Although possible to provide a report for each molecule, to mitigate privacy concerns on the molecules used, it is recommended to generate a single report for the whole dataset.

Remaining questions

  1. Should we enforce reports be aggregated? Can we show how possible it is to back-calculate a molecular structure based on the parameters used to parameterize it?

Energy minimization with Psi4 (QM), OpenMM (MM)

Proposing a three-pronged approach.

  1. High-throughput (primary)

    • QCSubmit->QCFractal(->QCEngine->GeomeTRIC->QCEngine->Psi4/OpenMM)

    • output extraction executable at any time for pulling available data

    • need error cycling process

  2. High-throughput debug approach (secondary)

    • Trevor's local optimization executor

      • add this to QCSubmit; generally usable for OpenFF QCArchive users in debugging

    • components shared with (3)

    • GeomeTRIC->QCEngine->Psi4/OpenMM

    • output still usable for reporting

  3. Fully-local execution (alternative)

    • Like Horton's local TorsionDrive script, minus QCFractal execution if possible

    • components shared with (2)

    • GeomeTRIC->QCEngine->Psi4/OpenMM

    • output still usable for reporting

In principle, (2) and (3) could be served via the same entrypoint.
(1) would make use of QCFractal with a persistent server to handle most of the compute orchestration.

These approaches should be given entry-points in openff.benchmark.geometry_optimization.

Once errors fail to clear in (1) and cannot be cleared in (2) or (3), these should be noted as failures in a way consumable by Analysis and report generation.

Analysis and report generation

Outputs produced in Energy minimization with Psi4 (QM), OpenMM (MM) should be directly consumable via an entry-point in openff.benchmark.geometry_optimization.
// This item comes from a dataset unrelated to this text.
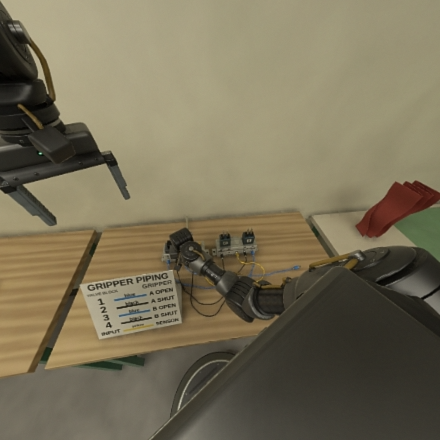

We need the following included for each ID from Identifier assignment:

  1. Relative energies (E_MM - E_QM)

  2. Geometry comparison (RMSD or TFD, MM vs. QM)
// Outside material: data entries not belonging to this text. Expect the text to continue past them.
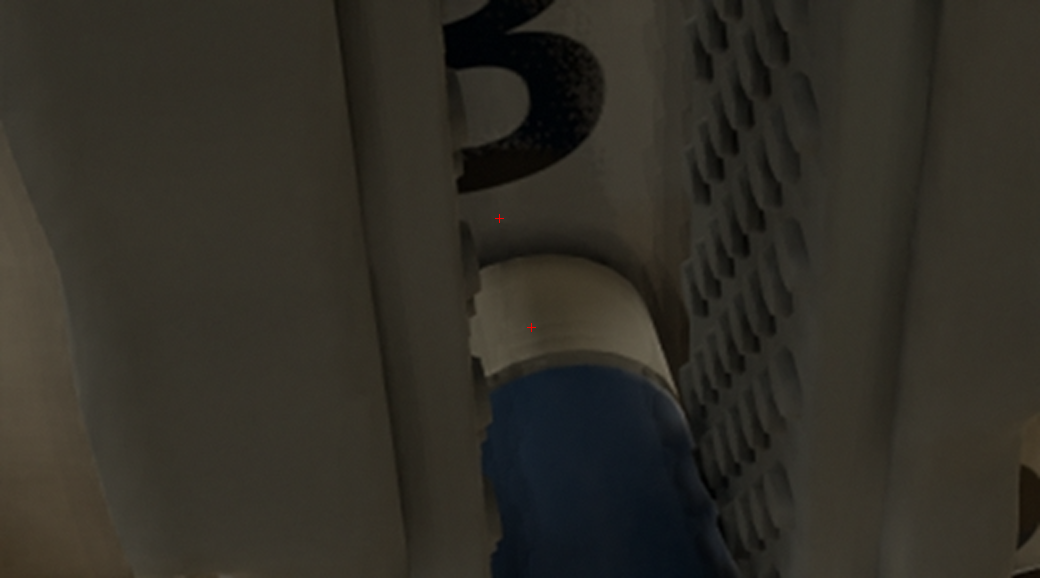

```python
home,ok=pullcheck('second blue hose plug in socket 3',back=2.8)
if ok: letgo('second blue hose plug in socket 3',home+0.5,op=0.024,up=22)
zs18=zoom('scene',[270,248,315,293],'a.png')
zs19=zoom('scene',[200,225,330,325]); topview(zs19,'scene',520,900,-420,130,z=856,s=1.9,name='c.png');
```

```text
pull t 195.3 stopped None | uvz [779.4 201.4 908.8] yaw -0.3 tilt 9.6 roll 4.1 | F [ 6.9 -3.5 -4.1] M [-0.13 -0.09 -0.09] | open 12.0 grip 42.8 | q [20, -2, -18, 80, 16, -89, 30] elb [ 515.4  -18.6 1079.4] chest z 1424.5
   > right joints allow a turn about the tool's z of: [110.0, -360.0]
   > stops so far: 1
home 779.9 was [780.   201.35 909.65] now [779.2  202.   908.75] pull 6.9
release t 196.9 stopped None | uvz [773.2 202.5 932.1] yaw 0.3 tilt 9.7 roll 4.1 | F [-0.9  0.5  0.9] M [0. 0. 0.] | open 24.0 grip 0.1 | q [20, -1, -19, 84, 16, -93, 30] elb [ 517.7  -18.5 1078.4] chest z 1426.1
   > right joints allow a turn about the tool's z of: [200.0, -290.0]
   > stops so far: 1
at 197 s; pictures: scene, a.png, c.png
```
Existing implementations should be drawn from benchmarkff. Where implementations are dependent on OpenEye Toolkit, alternatives must be put in place.

Deployment

A document describing compute stack installation, server stand up, and worker submission to queueing systems in use will need to be written and shared. This should include an upgrade pathway for the compute stack. This will likely draw on existing approaches for public QCArchive production compute.